O estás platicando con una chica y tienes que interrumpirla a media frase porque de golpe te das cuenta de que dio un Ted Talk que te encanta y por eso te sonaba su cara.

O sí encuentras una mesa donde trabajar pero entra un grupo de gente bebiendo champaña y cargando montañas de tela que resultan ser las prendas cosidas durante un taller de una semana diseñando ropa con materiales reciclados. De inmediato, tu texto en la computadora te interesa menos, quieres saber cómo lo hicieron, con cuánto tiempo y qué método y cuáles fueron las instrucciones y cuáles fueron los materiales.

Tal vez si eres un escritor local, o alguien un poco más enterado de la fisionomía de los autores que yo, no te pasen estas cosas, no recorras tan ciegamente el Green Room, sí reconozcas a cada paso a alguien que admiras, no pierdas el tiempo hablando de nimiedades con los grandes. Pero estar tan enterado sería, sospecho, una experiencia mucho más intimidante que la que yo tuve. Mejor empezar hablado de borregos heridos, novela gráfica, el clima. Finalmente el invitado, cualquier invitado, es ante todo una persona.
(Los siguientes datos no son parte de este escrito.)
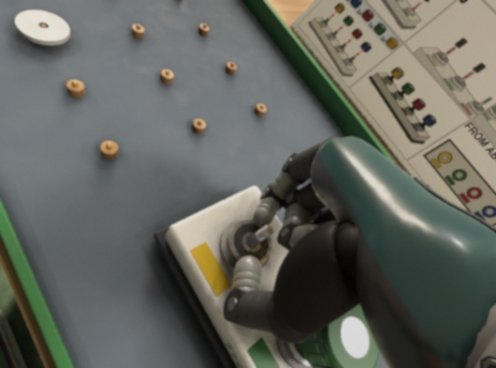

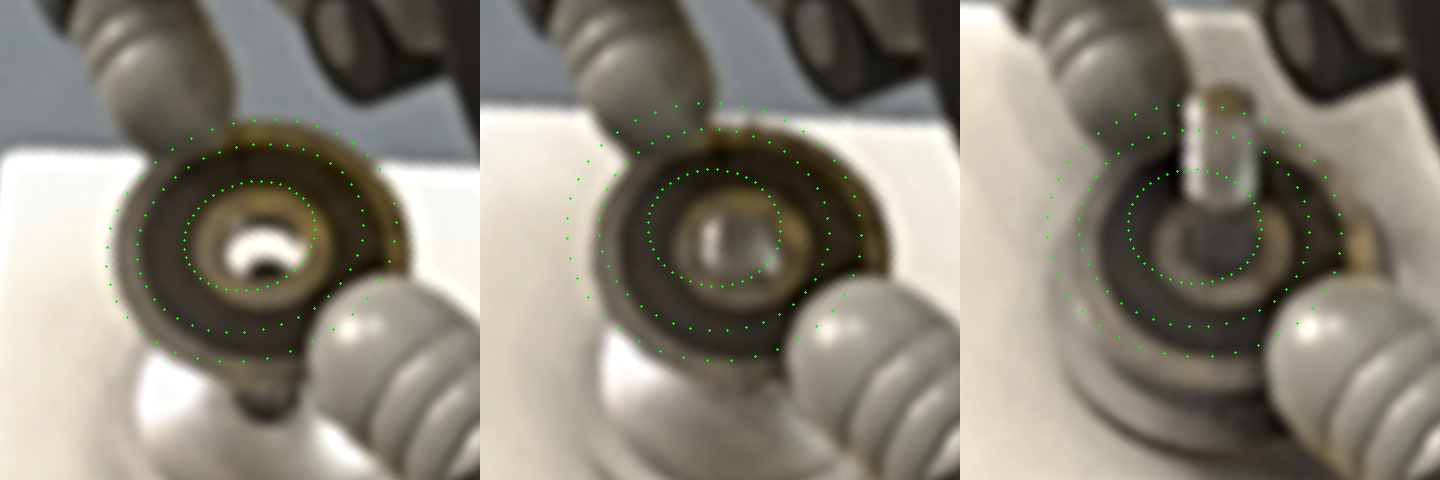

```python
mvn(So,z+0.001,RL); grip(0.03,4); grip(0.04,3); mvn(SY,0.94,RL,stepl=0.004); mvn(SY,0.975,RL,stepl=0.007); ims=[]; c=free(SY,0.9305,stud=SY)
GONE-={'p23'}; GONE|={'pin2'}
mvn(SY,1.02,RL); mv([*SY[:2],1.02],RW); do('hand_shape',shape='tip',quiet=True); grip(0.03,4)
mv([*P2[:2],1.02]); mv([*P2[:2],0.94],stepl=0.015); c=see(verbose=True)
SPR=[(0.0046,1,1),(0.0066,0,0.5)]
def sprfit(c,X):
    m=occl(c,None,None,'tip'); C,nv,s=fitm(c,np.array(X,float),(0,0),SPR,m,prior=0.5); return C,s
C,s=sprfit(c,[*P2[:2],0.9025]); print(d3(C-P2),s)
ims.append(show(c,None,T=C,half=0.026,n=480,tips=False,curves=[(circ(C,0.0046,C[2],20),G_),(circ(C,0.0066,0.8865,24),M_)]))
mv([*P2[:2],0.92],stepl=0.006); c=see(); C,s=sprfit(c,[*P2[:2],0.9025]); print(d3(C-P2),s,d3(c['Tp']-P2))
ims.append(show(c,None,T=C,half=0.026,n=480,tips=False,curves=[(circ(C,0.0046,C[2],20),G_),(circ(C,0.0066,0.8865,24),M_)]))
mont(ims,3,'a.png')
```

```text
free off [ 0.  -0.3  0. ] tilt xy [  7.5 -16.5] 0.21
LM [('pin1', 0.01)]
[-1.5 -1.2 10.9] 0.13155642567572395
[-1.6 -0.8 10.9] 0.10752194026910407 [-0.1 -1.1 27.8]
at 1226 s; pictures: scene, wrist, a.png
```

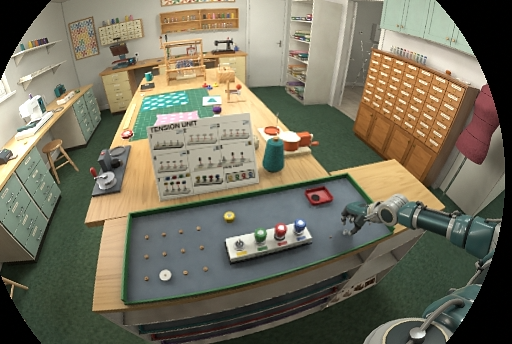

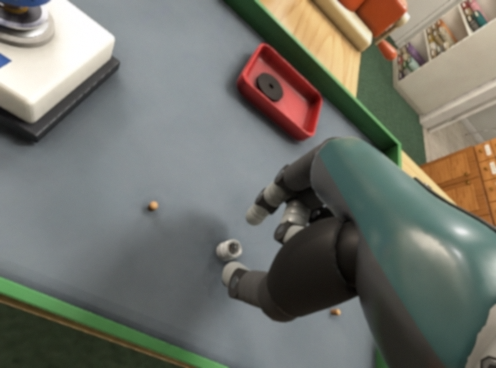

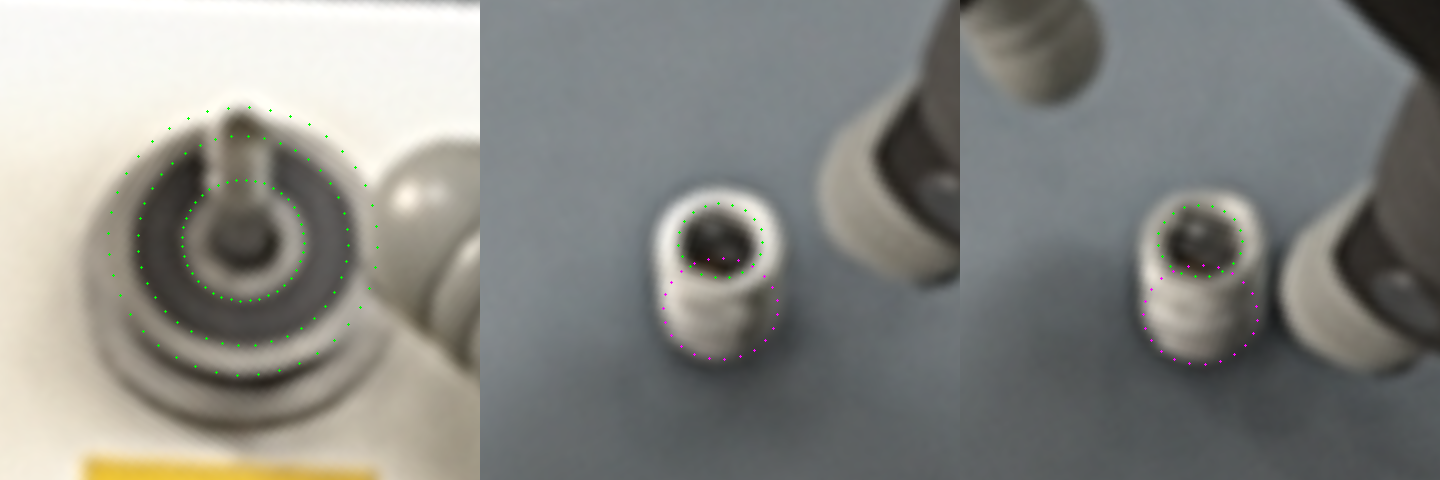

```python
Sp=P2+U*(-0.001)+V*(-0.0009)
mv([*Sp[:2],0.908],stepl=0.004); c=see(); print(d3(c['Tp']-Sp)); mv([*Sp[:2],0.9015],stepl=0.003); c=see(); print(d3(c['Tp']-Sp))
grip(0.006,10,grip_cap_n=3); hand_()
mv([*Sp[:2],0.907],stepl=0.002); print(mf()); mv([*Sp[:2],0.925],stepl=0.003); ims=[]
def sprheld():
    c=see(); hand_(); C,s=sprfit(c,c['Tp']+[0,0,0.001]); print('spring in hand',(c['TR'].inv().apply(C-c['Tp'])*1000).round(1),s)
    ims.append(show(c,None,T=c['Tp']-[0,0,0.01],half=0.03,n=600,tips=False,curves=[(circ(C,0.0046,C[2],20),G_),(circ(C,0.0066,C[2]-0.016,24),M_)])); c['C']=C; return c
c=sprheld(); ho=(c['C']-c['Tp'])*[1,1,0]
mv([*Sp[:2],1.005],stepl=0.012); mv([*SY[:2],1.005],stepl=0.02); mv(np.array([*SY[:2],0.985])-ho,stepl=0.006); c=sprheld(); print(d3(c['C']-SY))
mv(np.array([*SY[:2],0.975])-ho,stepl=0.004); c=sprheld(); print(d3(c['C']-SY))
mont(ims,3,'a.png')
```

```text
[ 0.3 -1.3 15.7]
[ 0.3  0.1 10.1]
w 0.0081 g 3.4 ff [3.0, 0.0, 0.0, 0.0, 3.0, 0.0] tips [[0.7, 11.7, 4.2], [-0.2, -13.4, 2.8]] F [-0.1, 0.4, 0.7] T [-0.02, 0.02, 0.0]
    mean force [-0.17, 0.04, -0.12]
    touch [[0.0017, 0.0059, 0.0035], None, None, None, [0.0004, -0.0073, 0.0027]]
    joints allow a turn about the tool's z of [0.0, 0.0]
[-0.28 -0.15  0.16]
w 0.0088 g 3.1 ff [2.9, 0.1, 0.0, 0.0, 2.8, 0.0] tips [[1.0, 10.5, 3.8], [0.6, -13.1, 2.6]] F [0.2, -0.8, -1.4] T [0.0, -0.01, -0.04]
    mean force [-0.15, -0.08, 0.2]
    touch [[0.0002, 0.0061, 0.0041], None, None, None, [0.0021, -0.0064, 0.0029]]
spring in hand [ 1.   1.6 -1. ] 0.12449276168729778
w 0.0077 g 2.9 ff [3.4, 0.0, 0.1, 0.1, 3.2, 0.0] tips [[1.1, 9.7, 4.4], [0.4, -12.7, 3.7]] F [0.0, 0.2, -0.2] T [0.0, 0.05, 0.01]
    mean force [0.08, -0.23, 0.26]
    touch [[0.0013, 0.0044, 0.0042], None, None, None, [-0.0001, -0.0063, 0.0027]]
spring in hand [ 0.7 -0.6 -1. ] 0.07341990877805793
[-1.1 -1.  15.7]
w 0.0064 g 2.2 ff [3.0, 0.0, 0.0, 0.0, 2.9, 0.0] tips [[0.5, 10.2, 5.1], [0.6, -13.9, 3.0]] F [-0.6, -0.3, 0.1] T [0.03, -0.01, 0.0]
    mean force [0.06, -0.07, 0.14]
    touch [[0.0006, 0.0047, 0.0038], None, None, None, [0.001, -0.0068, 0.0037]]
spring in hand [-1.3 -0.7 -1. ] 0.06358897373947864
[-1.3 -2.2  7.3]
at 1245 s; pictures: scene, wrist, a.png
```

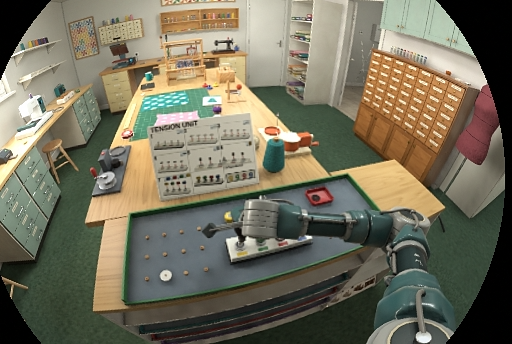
Pero también, el invitado es ante todo un suertudo. Puede salir a pasear por el pueblo lleno de librerías, entrar a un pub y oírle a un músico el epígrafe que necesitaba. Puede escaparse y escuchar hablar (y cantar) a la brillante, honesta y muy embarazada Amanda Palmer. O comer más helado de borrego. O interactuar con su público. O quedarse en en el Green Room a ser una pelota más en la compleja mesa de billar de los encuentros fortuitos entre invitados. Y si el invitado aún conserva pizca de la curiosidad que lo llevó a investigar y/o escribir el libro que le ganó su invitación, estaría dispuesta a apostar entonces que cualquiera de las posibilidades le resultará, por decir lo menos, estimulantes.

El director del festival, Peter Florence, hace unos años en una buena entrevista dijo: Hay está hermanada con muchas ciudades, pero tenemos más en común com Macondo o Llareggub, Ambridge o Elysium. El Green Room -como el escenario durante una presentación, pero también como ese lugar que frecuentas en tu cabeza mientras escribes un libro- no puede considerarse un lugar de paso. Son hogares temporales, sitios a los que apetece volver, quedarse un rato, tomarse un té. Sitios que le deben menos a la geografía que a la imaginación y a una cierta, particular voluntad por compartir. Sitios no menos reales por ser en parte el reflejo de lo que cada invitado trae adentro, y en ese sentido: sitios parcialmente imaginarios. Sitios, entonces, que el invitado al irse se lleva consigo.